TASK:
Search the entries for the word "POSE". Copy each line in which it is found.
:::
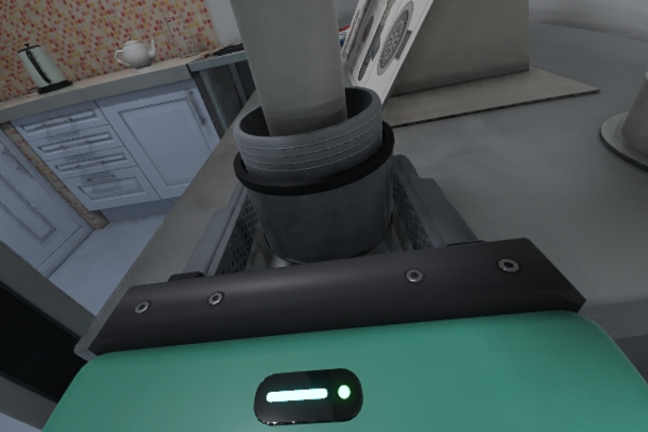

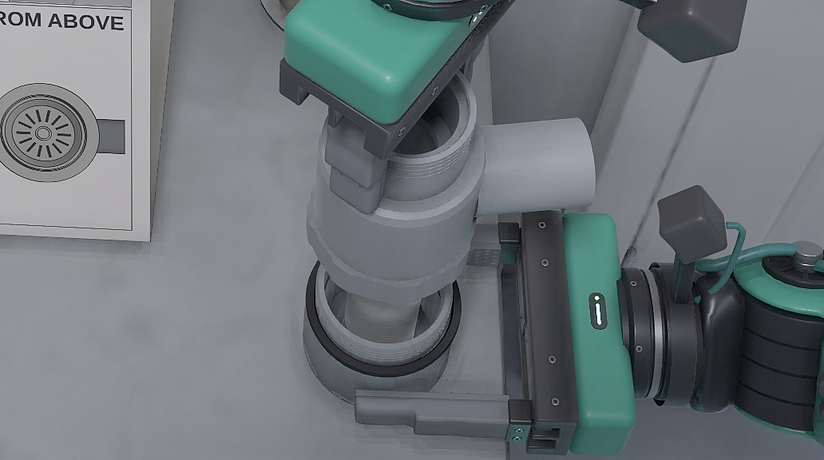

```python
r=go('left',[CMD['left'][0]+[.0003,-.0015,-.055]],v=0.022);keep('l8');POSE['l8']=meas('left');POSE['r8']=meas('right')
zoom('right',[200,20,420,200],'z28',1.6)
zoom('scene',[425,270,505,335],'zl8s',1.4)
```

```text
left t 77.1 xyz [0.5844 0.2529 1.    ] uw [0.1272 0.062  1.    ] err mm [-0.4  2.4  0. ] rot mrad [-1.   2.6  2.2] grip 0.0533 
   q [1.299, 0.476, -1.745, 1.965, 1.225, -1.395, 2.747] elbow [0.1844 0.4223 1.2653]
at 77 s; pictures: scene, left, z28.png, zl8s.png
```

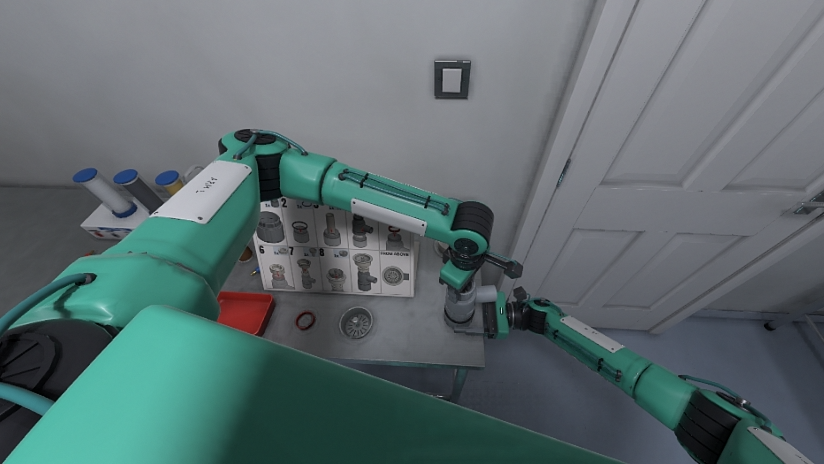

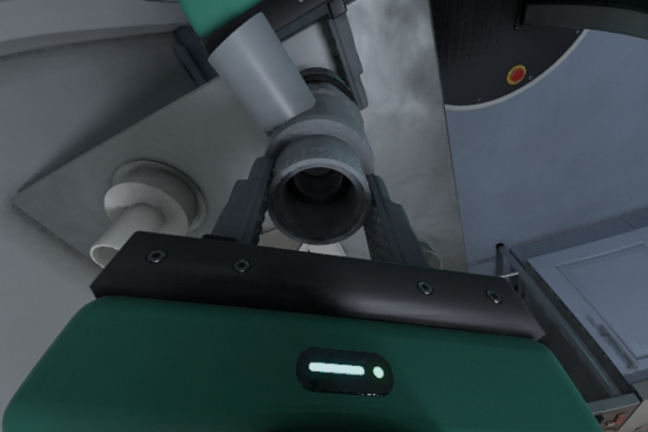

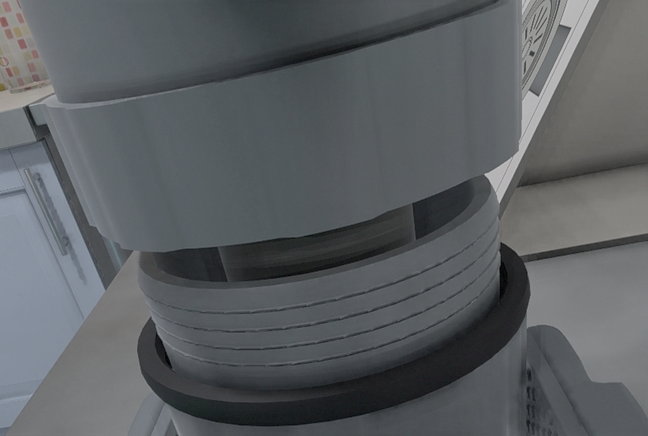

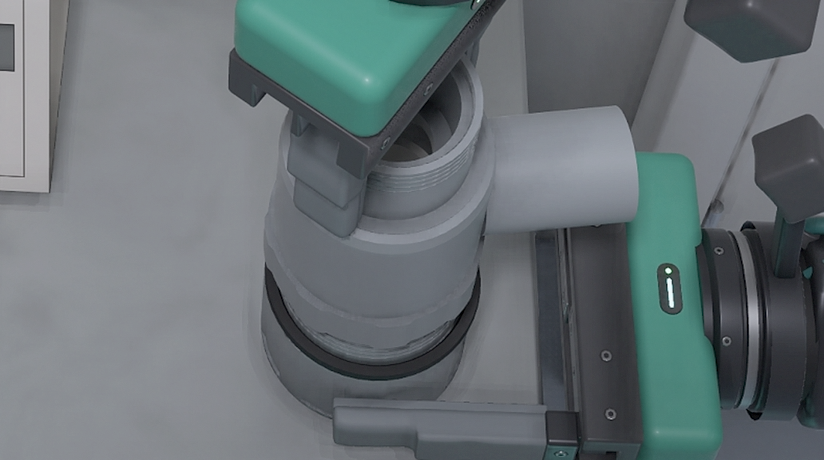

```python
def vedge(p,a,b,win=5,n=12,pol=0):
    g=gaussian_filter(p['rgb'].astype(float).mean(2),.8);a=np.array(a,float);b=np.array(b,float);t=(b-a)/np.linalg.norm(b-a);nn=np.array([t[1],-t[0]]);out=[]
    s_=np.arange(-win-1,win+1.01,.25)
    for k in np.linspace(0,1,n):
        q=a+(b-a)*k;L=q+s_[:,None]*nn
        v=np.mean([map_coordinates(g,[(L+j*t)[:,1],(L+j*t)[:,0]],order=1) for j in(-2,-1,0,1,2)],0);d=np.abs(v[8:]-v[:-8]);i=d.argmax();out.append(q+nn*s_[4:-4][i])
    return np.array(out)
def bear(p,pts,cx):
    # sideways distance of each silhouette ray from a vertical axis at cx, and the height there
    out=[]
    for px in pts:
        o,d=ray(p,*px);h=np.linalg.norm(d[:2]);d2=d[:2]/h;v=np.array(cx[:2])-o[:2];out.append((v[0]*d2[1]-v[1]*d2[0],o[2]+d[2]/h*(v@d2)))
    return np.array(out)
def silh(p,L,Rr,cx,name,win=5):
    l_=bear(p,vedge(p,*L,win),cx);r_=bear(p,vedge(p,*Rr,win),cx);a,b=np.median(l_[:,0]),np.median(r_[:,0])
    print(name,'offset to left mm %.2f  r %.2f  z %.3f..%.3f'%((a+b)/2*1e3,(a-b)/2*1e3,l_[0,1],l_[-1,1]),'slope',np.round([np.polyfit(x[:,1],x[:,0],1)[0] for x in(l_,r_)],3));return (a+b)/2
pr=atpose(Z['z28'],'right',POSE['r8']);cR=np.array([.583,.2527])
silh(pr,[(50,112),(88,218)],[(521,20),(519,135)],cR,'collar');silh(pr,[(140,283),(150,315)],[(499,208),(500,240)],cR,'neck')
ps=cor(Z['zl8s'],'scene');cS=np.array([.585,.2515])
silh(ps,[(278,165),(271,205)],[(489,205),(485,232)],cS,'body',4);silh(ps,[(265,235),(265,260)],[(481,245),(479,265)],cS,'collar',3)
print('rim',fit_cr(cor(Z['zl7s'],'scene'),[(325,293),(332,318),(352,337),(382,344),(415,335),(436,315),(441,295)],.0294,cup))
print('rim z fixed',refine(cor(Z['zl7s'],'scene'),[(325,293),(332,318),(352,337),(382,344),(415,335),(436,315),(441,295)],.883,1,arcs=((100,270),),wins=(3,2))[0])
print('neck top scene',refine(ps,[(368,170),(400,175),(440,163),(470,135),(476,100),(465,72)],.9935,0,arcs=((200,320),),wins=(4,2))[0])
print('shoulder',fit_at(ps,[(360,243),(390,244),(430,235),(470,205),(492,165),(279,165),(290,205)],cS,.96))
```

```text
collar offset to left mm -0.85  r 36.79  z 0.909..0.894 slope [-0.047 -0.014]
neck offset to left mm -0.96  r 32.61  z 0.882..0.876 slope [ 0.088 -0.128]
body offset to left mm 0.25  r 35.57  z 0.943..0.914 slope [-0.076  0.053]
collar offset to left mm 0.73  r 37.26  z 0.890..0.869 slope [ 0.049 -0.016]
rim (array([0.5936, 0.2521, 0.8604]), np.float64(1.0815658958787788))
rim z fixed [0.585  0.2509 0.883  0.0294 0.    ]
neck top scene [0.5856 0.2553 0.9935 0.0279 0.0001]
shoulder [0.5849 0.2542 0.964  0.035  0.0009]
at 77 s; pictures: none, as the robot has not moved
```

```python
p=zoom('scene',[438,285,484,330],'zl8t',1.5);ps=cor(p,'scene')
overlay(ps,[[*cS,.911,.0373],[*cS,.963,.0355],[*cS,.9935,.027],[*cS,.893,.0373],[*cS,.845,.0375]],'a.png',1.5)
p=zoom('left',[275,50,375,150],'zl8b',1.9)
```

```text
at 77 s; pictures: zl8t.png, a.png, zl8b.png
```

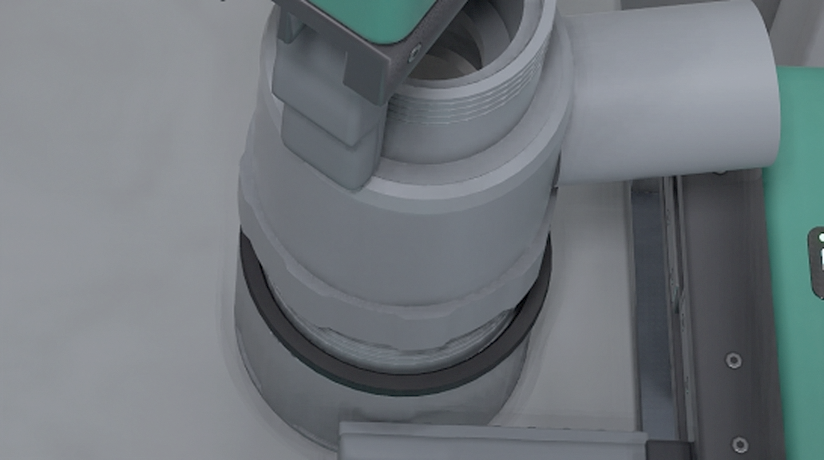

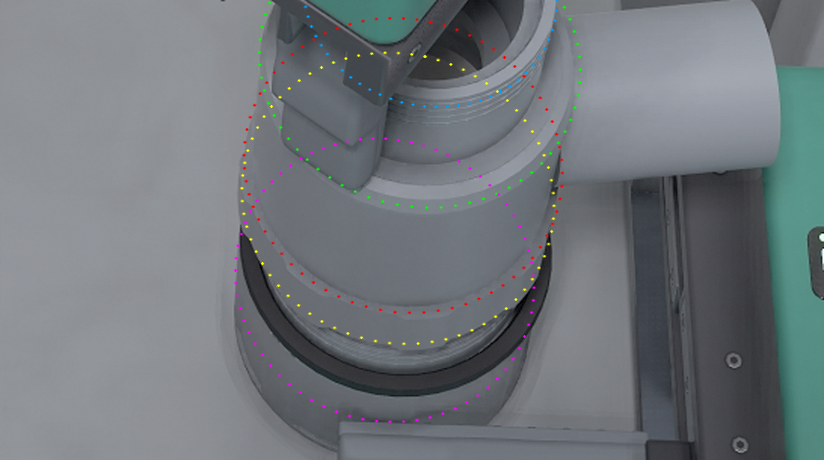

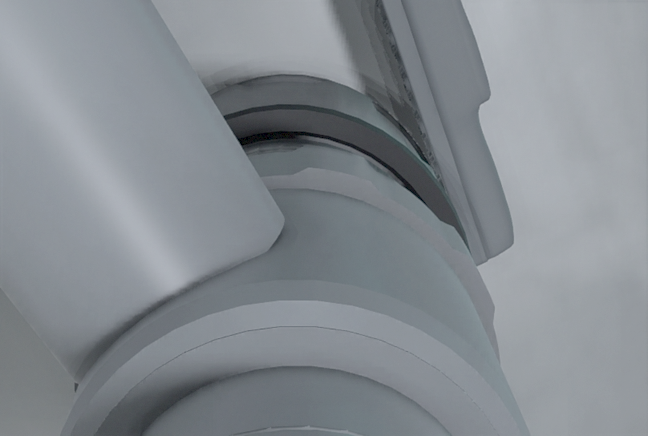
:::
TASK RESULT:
r=go('left',[CMD['left'][0]+[.0003,-.0015,-.055]],v=0.022);keep('l8');POSE['l8']=meas('left');POSE['r8']=meas('right')
pr=atpose(Z['z28'],'right',POSE['r8']);cR=np.array([.583,.2527])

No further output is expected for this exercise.